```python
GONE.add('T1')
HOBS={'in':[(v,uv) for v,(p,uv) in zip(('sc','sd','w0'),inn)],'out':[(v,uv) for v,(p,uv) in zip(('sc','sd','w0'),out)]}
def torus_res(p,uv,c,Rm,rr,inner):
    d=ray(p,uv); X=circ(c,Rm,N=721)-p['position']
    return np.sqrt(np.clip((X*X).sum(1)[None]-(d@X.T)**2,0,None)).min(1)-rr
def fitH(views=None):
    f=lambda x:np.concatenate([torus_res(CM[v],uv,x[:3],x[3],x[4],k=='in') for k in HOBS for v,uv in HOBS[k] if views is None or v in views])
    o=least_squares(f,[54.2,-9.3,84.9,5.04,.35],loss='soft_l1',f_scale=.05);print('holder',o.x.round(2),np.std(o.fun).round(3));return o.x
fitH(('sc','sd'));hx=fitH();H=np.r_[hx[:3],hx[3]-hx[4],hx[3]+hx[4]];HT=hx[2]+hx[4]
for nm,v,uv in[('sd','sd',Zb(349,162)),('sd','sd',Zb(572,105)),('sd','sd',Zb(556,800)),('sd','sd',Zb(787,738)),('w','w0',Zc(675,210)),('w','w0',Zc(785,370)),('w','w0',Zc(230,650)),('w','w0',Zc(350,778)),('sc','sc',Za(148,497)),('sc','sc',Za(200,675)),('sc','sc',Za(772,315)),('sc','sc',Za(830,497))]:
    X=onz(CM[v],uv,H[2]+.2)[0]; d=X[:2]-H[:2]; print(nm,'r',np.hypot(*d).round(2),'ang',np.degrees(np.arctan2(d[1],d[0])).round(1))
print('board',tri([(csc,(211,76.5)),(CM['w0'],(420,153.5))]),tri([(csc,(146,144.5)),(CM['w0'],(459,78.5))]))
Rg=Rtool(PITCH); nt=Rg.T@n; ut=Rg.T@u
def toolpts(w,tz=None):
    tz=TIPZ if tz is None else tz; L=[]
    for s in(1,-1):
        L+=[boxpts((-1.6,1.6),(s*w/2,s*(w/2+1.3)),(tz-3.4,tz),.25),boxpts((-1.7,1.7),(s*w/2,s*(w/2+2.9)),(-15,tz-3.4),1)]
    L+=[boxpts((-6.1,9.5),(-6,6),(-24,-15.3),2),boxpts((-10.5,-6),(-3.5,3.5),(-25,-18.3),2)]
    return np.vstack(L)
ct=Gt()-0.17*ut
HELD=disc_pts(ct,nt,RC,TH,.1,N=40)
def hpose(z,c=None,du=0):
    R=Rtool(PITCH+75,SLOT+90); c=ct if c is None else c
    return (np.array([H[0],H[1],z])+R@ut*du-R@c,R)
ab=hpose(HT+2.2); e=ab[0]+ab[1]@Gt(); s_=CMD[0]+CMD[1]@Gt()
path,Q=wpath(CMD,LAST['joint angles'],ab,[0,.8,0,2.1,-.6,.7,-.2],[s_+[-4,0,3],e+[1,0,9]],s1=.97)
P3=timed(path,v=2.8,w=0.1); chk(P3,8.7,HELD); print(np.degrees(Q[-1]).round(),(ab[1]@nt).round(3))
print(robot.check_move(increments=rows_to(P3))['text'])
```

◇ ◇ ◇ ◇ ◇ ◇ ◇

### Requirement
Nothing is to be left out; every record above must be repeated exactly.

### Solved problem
```python
GONE.add('T1')
HOBS={'in':[(v,uv) for v,(p,uv) in zip(('sc','sd','w0'),inn)],'out':[(v,uv) for v,(p,uv) in zip(('sc','sd','w0'),out)]}
def torus_res(p,uv,c,Rm,rr,inner):
    d=ray(p,uv); X=circ(c,Rm,N=721)-p['position']
    return np.sqrt(np.clip((X*X).sum(1)[None]-(d@X.T)**2,0,None)).min(1)-rr
def fitH(views=None):
    f=lambda x:np.concatenate([torus_res(CM[v],uv,x[:3],x[3],x[4],k=='in') for k in HOBS for v,uv in HOBS[k] if views is None or v in views])
    o=least_squares(f,[54.2,-9.3,84.9,5.04,.35],loss='soft_l1',f_scale=.05);print('holder',o.x.round(2),np.std(o.fun).round(3));return o.x
fitH(('sc','sd'));hx=fitH();H=np.r_[hx[:3],hx[3]-hx[4],hx[3]+hx[4]];HT=hx[2]+hx[4]
for nm,v,uv in[('sd','sd',Zb(349,162)),('sd','sd',Zb(572,105)),('sd','sd',Zb(556,800)),('sd','sd',Zb(787,738)),('w','w0',Zc(675,210)),('w','w0',Zc(785,370)),('w','w0',Zc(230,650)),('w','w0',Zc(350,778)),('sc','sc',Za(148,497)),('sc','sc',Za(200,675)),('sc','sc',Za(772,315)),('sc','sc',Za(830,497))]:
    X=onz(CM[v],uv,H[2]+.2)[0]; d=X[:2]-H[:2]; print(nm,'r',np.hypot(*d).round(2),'ang',np.degrees(np.arctan2(d[1],d[0])).round(1))
print('board',tri([(csc,(211,76.5)),(CM['w0'],(420,153.5))]),tri([(csc,(146,144.5)),(CM['w0'],(459,78.5))]))
Rg=Rtool(PITCH); nt=Rg.T@n; ut=Rg.T@u
def toolpts(w,tz=None):
    tz=TIPZ if tz is None else tz; L=[]
    for s in(1,-1):
        L+=[boxpts((-1.6,1.6),(s*w/2,s*(w/2+1.3)),(tz-3.4,tz),.25),boxpts((-1.7,1.7),(s*w/2,s*(w/2+2.9)),(-15,tz-3.4),1)]
    L+=[boxpts((-6.1,9.5),(-6,6),(-24,-15.3),2),boxpts((-10.5,-6),(-3.5,3.5),(-25,-18.3),2)]
    return np.vstack(L)
ct=Gt()-0.17*ut
HELD=disc_pts(ct,nt,RC,TH,.1,N=40)
def hpose(z,c=None,du=0):
    R=Rtool(PITCH+75,SLOT+90); c=ct if c is None else c
    return (np.array([H[0],H[1],z])+R@ut*du-R@c,R)
ab=hpose(HT+2.2); e=ab[0]+ab[1]@Gt(); s_=CMD[0]+CMD[1]@Gt()
path,Q=wpath(CMD,LAST['joint angles'],ab,[0,.8,0,2.1,-.6,.7,-.2],[s_+[-4,0,3],e+[1,0,9]],s1=.97)
P3=timed(path,v=2.8,w=0.1); chk(P3,8.7,HELD); print(np.degrees(Q[-1]).round(),(ab[1]@nt).round(3))
print(robot.check_move(increments=rows_to(P3))['text'])
```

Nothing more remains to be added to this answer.